As a college student at Virginia Tech, I wound up in a writing class with a student from one of West Virginia's southern counties.

I still recall the hush that fell over the class as the professor read aloud that student's essay about her father's job.

He was a roof bolter in a coal mine. She had written what she knew, a gripping, detailed account of the danger her dad faced every day.

This week I was able to see for myself what a roof bolter does. I watched the first episode of "Coal," the documentary series on the SpikeTV channel.

The series focuses on a small mine in McDowell County, and its roof bolters express no uncertainty about the risks. Their daily mission is to protect the lives of their fellow miners.

After a section of earth has been reamed out by the grinding continuous mining machine, the roof bolters step in. They drill into the newly exposed rock ceiling and insert long vertical bolts that will hold it in place as the crew continues to move back and forth beneath.

The filmmakers captured the deadly hazard of an unsecured roof. The camera is there as a chunk of slate falls from a section of the mine that had not yet been bolted. It wasn't a big collapse, perhaps only half a ton of hard, solid rock.

However, it was more than enough to have killed someone, and a miner had been in that spot only seconds earlier.

There are other real-life heroes in the show. This week's star was Andy Christian Sr., the day shift operator of the continuous mining machine.

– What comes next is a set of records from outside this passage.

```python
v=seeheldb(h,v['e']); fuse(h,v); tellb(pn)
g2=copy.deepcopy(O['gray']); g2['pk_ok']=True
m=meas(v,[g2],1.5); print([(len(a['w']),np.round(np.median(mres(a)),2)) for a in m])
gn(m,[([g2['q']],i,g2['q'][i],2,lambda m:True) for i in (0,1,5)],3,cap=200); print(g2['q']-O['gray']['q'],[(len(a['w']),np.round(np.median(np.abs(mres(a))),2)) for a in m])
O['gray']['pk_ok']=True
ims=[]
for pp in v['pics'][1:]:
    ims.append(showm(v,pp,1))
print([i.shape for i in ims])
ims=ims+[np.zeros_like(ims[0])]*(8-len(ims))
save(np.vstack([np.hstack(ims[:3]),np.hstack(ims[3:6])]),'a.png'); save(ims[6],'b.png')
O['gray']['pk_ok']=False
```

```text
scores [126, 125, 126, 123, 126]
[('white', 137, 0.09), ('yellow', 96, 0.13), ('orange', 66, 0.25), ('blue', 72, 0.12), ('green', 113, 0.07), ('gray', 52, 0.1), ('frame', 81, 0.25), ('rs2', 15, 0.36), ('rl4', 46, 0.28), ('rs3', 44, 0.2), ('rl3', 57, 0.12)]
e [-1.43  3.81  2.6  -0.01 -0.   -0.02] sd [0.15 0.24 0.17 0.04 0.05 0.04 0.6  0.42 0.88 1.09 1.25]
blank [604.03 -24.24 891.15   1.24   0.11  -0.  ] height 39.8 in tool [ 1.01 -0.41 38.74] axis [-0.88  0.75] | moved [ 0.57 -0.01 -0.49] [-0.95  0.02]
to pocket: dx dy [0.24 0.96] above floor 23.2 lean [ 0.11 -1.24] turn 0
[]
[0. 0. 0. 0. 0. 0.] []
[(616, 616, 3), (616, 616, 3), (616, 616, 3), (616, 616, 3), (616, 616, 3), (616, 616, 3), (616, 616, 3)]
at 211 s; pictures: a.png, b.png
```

The development of that piece of equipment dramatically changed the industry in terms of productivity, but running it is no piece of cake. Andy is revered by his fellow miners and the company owners.

He uses every sense to guide the machine as it crunches into the undulating coal seam. He can hear the instant it meets rock rather than coal, and he has the split-second hand-eye coordination necessary to slow down, stop or move the blades at just the right moment.

This is vital to protecting both men and expensive equipment.  

As the gaunt, grimy Andy prepares to leave work after a hard day, mine owner Tom Roberts expresses a desire to clone him. Operators of his caliber are hard to come by.

One day during the shooting Andy was ill and couldn't come to work. The show conveys the pressure felt by Andy's protege, his own son, to operate the continuous miner competently.